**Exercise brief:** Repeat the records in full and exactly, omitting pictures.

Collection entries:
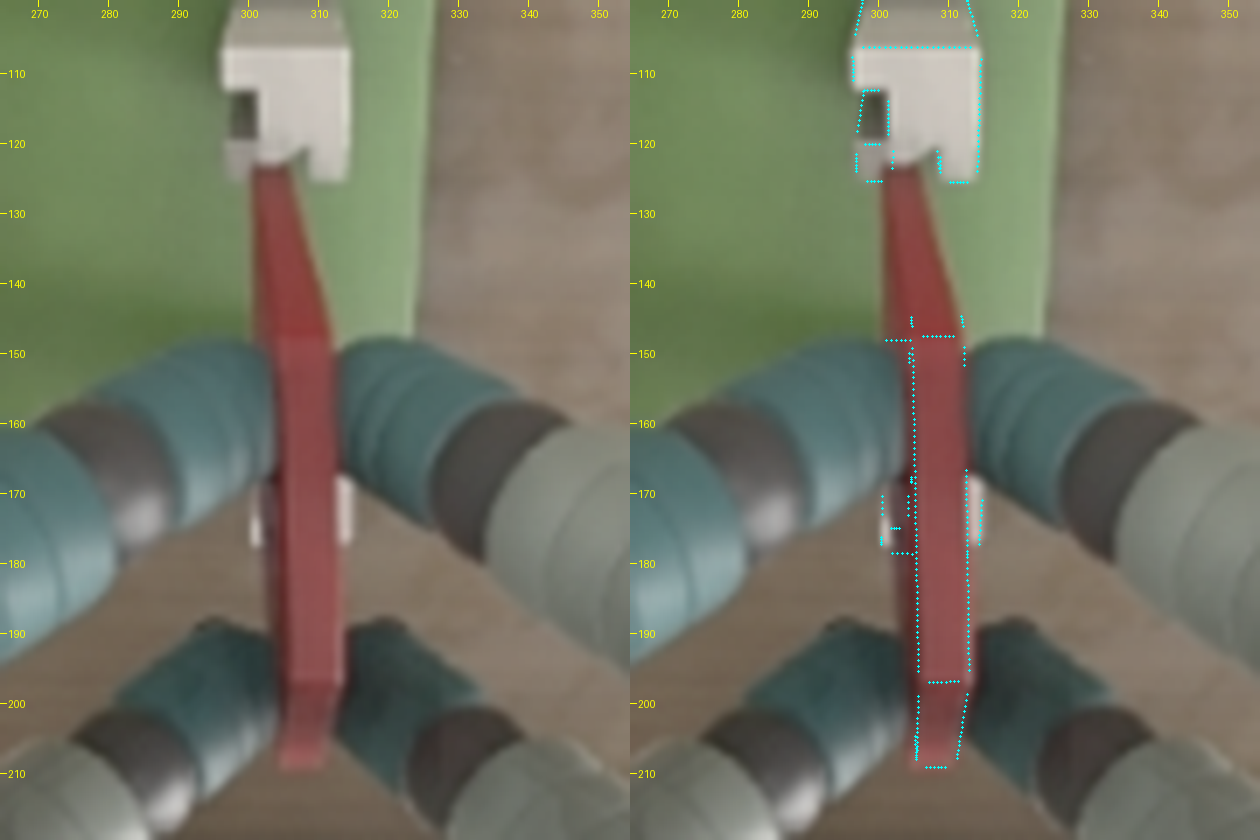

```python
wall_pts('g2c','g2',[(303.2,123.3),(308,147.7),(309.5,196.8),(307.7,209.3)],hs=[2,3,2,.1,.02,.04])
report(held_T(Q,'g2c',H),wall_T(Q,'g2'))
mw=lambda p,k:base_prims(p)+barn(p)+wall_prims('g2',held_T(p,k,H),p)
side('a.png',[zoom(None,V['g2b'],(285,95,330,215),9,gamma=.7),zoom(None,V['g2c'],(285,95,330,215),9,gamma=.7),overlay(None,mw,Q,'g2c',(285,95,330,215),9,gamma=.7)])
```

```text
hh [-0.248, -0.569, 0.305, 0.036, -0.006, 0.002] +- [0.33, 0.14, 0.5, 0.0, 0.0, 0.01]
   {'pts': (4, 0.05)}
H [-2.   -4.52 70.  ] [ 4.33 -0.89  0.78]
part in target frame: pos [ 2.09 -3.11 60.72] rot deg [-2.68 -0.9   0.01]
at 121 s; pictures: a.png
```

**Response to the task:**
```python
wall_pts('g2c','g2',[(303.2,123.3),(308,147.7),(309.5,196.8),(307.7,209.3)],hs=[2,3,2,.1,.02,.04])
report(held_T(Q,'g2c',H),wall_T(Q,'g2'))
mw=lambda p,k:base_prims(p)+barn(p)+wall_prims('g2',held_T(p,k,H),p)
side('a.png',[zoom(None,V['g2b'],(285,95,330,215),9,gamma=.7),zoom(None,V['g2c'],(285,95,330,215),9,gamma=.7),overlay(None,mw,Q,'g2c',(285,95,330,215),9,gamma=.7)])
```

```text
hh [-0.248, -0.569, 0.305, 0.036, -0.006, 0.002] +- [0.33, 0.14, 0.5, 0.0, 0.0, 0.01]
   {'pts': (4, 0.05)}
H [-2.   -4.52 70.  ] [ 4.33 -0.89  0.78]
part in target frame: pos [ 2.09 -3.11 60.72] rot deg [-2.68 -0.9   0.01]
at 121 s; pictures: a.png
```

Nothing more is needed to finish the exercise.